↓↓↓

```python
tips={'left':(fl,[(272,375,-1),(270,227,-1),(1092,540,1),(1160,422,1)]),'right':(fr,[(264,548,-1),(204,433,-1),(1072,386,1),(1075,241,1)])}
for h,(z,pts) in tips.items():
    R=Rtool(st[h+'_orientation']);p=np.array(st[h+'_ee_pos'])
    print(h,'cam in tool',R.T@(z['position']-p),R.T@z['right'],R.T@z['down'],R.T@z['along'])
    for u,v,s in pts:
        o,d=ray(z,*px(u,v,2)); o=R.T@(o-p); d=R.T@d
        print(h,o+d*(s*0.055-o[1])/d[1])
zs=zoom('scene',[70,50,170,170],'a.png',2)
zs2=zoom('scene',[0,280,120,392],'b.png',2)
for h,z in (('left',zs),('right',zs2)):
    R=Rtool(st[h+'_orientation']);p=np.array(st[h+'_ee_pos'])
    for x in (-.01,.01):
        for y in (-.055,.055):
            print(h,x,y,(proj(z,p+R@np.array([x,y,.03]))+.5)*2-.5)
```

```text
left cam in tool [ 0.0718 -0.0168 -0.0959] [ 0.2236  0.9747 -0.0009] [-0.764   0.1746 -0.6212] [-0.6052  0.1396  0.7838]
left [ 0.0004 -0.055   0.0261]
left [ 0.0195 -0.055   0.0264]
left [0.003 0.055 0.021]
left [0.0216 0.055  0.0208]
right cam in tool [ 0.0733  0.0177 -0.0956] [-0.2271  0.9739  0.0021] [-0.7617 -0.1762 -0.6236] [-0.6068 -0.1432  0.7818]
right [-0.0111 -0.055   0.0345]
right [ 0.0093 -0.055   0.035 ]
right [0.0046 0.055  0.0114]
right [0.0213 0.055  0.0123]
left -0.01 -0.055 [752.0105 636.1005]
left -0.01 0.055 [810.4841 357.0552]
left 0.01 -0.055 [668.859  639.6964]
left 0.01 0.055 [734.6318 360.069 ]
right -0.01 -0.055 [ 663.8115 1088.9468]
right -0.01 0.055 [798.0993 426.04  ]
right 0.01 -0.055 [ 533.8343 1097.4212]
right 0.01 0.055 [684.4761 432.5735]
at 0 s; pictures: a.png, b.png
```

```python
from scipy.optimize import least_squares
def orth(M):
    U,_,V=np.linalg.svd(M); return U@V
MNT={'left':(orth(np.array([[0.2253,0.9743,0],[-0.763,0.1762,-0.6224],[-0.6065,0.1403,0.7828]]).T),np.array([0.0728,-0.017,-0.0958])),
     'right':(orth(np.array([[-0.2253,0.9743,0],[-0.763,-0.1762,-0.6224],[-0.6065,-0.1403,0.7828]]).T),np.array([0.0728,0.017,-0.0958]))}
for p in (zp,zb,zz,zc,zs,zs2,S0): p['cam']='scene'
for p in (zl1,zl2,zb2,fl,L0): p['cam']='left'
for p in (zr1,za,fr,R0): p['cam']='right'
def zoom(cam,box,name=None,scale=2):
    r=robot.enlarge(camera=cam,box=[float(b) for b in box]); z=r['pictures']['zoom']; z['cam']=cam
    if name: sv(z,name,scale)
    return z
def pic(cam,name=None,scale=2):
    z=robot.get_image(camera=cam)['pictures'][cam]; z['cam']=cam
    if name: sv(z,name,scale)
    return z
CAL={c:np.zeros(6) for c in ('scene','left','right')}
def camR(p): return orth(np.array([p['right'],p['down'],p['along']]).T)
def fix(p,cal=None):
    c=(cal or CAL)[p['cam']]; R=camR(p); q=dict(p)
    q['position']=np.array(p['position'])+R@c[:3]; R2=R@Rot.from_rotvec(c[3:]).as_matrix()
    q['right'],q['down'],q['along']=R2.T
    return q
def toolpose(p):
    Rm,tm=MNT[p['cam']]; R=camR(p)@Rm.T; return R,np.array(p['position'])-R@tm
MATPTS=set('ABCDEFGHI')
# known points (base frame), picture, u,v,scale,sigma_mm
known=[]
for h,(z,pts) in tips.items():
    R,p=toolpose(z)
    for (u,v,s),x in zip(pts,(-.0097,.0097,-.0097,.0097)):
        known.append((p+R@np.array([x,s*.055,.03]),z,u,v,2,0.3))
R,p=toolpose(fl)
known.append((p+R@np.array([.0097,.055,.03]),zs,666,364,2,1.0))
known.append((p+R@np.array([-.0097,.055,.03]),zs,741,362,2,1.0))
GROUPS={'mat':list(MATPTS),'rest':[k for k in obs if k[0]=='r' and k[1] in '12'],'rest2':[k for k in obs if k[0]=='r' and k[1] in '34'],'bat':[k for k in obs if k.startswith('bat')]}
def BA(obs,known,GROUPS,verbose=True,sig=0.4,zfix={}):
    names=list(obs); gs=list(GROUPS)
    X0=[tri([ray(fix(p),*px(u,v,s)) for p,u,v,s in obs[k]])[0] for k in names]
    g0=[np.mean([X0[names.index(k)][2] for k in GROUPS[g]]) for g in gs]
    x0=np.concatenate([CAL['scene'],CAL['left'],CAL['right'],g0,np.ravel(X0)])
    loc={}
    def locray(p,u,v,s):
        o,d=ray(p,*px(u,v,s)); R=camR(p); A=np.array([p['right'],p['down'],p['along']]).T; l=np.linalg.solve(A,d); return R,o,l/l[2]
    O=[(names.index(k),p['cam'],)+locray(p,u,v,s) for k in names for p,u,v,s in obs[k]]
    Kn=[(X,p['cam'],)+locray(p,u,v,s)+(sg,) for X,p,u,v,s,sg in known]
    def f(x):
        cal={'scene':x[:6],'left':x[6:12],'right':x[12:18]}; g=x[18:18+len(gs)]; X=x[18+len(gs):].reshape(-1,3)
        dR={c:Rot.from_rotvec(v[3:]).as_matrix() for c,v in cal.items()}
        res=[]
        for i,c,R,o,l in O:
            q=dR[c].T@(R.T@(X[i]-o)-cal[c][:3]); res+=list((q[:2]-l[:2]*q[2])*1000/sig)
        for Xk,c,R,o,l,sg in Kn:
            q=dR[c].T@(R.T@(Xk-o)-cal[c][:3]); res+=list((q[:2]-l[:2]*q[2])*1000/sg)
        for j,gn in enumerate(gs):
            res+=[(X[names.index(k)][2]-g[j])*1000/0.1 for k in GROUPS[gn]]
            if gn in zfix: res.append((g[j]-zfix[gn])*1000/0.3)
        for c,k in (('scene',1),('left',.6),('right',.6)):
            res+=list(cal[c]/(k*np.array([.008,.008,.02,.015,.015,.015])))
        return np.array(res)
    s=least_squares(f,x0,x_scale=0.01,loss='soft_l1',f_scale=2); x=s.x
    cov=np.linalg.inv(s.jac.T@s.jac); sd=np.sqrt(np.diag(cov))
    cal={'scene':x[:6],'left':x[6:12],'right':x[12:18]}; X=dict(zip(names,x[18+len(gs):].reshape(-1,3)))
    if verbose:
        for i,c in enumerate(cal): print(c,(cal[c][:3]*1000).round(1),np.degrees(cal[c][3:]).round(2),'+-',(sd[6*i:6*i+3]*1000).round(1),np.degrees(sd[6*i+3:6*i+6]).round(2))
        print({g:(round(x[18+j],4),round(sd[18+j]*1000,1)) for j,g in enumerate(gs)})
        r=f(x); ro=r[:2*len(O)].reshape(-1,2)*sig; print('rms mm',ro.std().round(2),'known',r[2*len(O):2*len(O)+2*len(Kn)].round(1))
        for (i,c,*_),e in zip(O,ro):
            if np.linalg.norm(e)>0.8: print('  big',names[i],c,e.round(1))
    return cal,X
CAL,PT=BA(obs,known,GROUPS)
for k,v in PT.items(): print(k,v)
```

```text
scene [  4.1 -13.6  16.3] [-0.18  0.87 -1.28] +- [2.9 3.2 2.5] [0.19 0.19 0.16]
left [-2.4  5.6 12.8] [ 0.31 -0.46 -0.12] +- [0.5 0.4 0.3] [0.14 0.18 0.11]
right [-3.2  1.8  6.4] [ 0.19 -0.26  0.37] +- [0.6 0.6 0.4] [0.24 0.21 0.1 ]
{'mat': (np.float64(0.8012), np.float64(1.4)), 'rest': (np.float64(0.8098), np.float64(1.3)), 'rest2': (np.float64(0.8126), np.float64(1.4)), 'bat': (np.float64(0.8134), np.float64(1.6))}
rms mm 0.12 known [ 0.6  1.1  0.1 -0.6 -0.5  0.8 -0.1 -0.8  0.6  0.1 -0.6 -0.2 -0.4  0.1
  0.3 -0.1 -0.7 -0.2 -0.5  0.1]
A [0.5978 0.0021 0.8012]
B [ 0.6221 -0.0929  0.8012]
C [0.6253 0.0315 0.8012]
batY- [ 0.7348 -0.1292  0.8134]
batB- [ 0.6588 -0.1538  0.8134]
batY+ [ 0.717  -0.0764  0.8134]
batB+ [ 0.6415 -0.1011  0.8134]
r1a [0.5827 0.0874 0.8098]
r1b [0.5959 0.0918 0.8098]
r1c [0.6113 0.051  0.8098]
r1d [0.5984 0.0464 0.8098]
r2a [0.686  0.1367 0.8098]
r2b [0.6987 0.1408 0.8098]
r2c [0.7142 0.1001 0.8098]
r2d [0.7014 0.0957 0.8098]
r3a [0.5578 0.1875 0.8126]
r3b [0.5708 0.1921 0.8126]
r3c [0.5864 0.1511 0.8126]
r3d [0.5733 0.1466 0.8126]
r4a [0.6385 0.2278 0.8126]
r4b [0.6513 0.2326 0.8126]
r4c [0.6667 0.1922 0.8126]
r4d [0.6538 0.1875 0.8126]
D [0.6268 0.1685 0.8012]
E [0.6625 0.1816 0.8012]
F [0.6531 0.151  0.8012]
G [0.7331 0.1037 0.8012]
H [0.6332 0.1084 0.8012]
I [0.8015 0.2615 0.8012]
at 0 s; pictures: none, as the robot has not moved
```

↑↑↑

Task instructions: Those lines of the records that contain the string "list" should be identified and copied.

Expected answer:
GROUPS={'mat':list(MATPTS),'rest':[k for k in obs if k[0]=='r' and k[1] in '12'],'rest2':[k for k in obs if k[0]=='r' and k[1] in '34'],'bat':[k for k in obs if k.startswith('bat')]}
    names=list(obs); gs=list(GROUPS)
            q=dR[c].T@(R.T@(X[i]-o)-cal[c][:3]); res+=list((q[:2]-l[:2]*q[2])*1000/sig)
            q=dR[c].T@(R.T@(Xk-o)-cal[c][:3]); res+=list((q[:2]-l[:2]*q[2])*1000/sg)
            res+=list(cal[c]/(k*np.array([.008,.008,.02,.015,.015,.015])))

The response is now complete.